Results of the present study are in consistent with other previous studies that found improvements in health related parameters of overweight and obesity females participants as a result of aerobic exercise program also N. sativa for the treatment of hyperlipidemia.[14182526] Since, we asked all subjects not to change their usual daily diet, it seems that this changes may be due to the result of consuming black seeds and regular aerobic training. Furthermore, these results are also in agreement with the results obtained by Anwar and Tayyab who observed that polyunsaturated fat have hypotriglyceridemic effect.[8] The hypotriglyceridemic effect of N. sativa is possibly due to its choleretic activity. The choleretic function of N. sativa is either by reducing the synthesis of cholesterol by hepatocytes or by decreasing its fractional reabsorption from the small intestine. Furthermore, it has been proved that volatile oil of N. sativa has two main constituents, i.e. nigellone and thymoquinone which play a key role in heart disease prevention.[27]

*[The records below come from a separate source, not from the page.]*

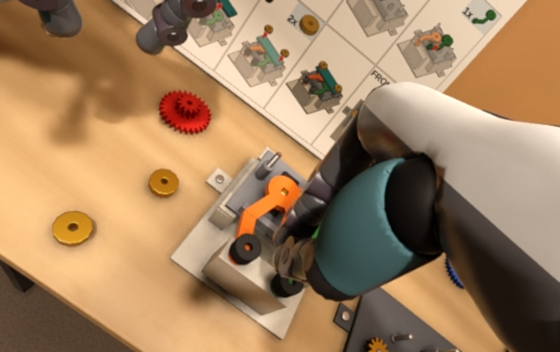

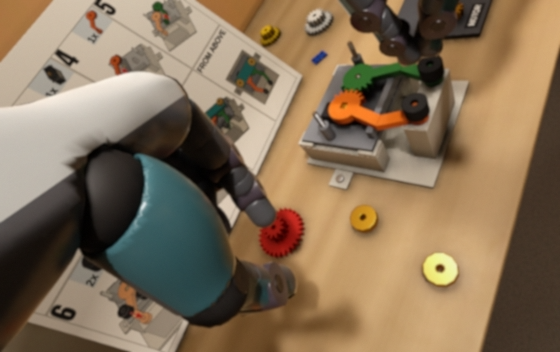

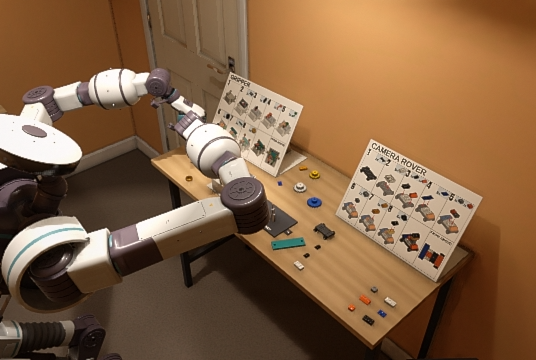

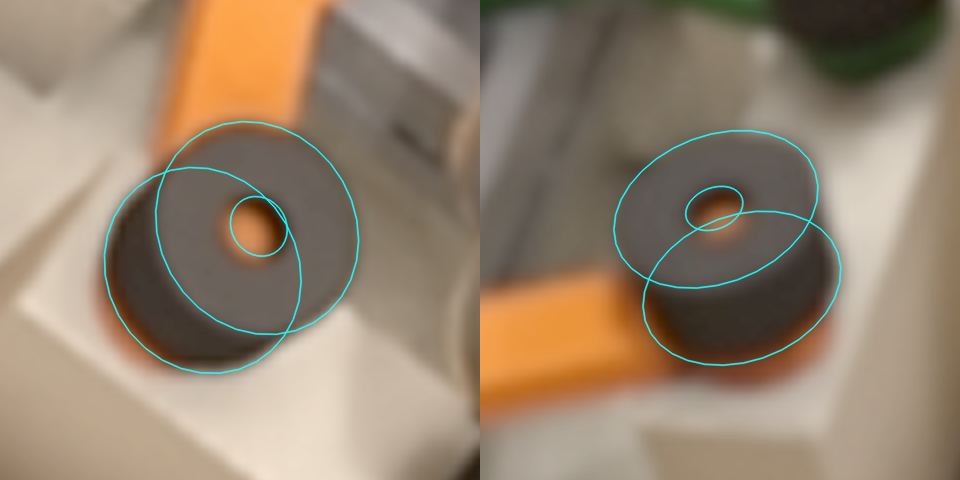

N. sativa is a rich source of unsaturated fatty acids, mainly linoleic acid (50-60%), oleic acid (20%), eicosadienoic acid (3%) and dihomo linolenic acid (10%)[6] that cholesterol lowering effect of N. sativa may be attributed to the presence of phytosterols like beta-sitosterol, polyunsaturated fatty acids and its antioxidant activity. N. sativa may be able to reduce synthesis of cholesterol by hepatocytes and lower its absorption from the small intestine.[28] It may also activate LDL-receptor by decreasing intracellular cholesterol, which leads to rapid clearance of LDL-cholesterol from blood circulation.[7] The effect of N. sativa on increasing cholesterol secretion in the bile is another probable mechanisms, which can enhance its cholesterol lowering properties.[29]

Furthermore, physical exercises performed regularly have effects on obesity, cardiovascular system, physical fitness and healthy life of the middle-aged individuals.[25] Exercise may promote reverse cholesterol transport by increasing pre-β HDL-cholesterol recycling from α HDL-cholesterol substrates that have been induced by exercise itself. This mechanism can explain the greater cholesterol efflux from cultured human fibroblasts when exposed to serum of activity people's versus sedentary controls. Several studies have confirmed this belief[1025] and the results of the present study are in agreement with the above statement. The concentration of HDL is inversely correlated with the risk of CHD. Results of the present study is consistent with Arazi et al.[10] in PLA group that applied at the end of 8-week of regular aerobic exercises on middle-aged sedentary women, found that decreased in LDL-cholesterol and increased in the HDL-cholesterol levels. In addition, Bemelmans et al.[30] applied at the end of 12-day of walking exercises on middle-aged sedentary men and women, found in their study that decreased in the LDL-cholesterol and TC levels and increased in the HDL-cholesterol levels.

In addition, aerobic exercise training increases the percentage of skeletal slow-twitch fibers, which have a higher capacity to metabolize fatty acids liberated by lipoprotein lipase from TG-rich lipoproteins.[31] Also, exercise decreases the presence of small, dense LDL-cholesterol and increases that of larger, more buoyant LDL-cholesterol particles, in a relationship that appears dose-dependent with the amount and intensity of exercise.[32] Because over the last 10 years, there have been a growing number of studies that show the benefits of moderate intensity physical activity for cardiovascular health so in our study intensity of training was 60-70% of target pulse rate.[33] Despite the aforementioned results, N. sativa Supplementation may facilitate additional lipid profile improvements in exercise by hypotriglyceridaemic effect and increasing cholesterol secretion in the bile.

CONCLUSIONS

Our results suggest that 2 g/day of N. sativa combined with an aerobic exercise program provides significant improvements in LDL-cholesterol and HDL-cholesterol that are known to influence CVD risk in sedentary overweight females. However, further studies with a larger sample size and diet assessment are still needed.